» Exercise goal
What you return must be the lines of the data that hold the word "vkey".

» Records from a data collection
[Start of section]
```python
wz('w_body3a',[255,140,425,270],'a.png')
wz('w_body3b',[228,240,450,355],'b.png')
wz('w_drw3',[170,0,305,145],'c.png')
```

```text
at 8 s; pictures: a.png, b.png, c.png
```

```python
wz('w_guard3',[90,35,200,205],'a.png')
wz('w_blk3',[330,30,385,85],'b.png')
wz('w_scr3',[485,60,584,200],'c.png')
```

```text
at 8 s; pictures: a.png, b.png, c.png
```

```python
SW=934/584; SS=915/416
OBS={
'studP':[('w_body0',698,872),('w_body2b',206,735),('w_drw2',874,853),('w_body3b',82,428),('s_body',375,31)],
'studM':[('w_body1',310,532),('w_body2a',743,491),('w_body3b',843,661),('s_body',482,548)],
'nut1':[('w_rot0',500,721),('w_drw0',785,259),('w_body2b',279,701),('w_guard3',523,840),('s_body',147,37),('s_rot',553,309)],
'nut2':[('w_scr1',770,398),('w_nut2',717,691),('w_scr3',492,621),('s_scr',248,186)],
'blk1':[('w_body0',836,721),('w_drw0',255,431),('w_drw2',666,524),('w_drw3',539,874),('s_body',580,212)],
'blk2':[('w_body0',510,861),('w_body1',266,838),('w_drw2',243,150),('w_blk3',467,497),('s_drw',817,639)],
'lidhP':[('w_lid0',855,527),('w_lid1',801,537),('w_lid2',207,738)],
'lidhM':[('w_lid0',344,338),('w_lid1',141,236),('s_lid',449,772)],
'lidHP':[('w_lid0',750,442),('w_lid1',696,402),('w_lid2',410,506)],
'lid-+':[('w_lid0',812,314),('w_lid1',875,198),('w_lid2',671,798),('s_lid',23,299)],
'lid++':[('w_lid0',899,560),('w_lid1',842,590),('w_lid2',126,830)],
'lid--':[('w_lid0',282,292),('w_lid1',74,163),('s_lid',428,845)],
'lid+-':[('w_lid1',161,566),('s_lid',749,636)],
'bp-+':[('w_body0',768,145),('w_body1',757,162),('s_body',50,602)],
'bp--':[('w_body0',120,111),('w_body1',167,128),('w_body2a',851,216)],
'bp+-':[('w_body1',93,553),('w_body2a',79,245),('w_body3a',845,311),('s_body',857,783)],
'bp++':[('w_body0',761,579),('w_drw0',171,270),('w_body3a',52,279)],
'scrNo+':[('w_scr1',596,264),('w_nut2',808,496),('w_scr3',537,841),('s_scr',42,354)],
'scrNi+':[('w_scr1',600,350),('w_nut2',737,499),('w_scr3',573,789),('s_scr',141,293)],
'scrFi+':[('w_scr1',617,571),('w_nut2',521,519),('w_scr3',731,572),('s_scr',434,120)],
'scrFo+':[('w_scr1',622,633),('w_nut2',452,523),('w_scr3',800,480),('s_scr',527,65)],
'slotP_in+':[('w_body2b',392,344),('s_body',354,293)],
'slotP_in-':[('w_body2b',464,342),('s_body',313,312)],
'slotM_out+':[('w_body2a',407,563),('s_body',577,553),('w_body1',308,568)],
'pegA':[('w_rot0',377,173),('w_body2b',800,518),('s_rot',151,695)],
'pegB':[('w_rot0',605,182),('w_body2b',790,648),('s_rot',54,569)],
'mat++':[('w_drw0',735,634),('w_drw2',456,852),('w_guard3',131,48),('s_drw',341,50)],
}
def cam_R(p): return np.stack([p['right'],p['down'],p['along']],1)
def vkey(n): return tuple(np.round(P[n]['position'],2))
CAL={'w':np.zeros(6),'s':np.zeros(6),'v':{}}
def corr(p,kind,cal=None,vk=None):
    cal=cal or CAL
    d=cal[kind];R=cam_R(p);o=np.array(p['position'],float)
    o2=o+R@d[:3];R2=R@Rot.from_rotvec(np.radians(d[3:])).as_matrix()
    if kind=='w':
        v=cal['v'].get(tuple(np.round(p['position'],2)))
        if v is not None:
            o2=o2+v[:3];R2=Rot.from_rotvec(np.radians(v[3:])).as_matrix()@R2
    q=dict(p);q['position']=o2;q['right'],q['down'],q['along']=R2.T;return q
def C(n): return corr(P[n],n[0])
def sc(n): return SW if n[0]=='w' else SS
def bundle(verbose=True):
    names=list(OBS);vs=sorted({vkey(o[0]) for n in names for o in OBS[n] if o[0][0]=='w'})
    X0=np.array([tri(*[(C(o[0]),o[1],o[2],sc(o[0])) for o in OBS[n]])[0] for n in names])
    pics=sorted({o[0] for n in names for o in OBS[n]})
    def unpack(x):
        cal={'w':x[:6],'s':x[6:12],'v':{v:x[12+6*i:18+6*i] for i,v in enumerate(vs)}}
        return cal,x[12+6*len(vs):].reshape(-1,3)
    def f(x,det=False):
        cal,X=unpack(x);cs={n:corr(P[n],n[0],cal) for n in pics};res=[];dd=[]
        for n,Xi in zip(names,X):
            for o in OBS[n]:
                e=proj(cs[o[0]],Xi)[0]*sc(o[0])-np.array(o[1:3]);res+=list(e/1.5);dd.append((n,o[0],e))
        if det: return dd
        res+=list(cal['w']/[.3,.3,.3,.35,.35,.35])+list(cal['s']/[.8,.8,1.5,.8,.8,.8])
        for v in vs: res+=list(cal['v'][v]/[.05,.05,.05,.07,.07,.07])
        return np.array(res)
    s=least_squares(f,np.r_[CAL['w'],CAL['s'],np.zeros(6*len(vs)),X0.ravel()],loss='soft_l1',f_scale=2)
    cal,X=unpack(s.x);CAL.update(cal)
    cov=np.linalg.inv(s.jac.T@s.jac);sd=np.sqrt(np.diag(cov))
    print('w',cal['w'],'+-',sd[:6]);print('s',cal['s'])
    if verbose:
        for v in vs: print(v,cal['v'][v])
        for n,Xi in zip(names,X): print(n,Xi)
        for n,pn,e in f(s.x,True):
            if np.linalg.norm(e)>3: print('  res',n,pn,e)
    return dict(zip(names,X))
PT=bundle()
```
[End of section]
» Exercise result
def vkey(n): return tuple(np.round(P[n]['position'],2))
    names=list(OBS);vs=sorted({vkey(o[0]) for n in names for o in OBS[n] if o[0][0]=='w'})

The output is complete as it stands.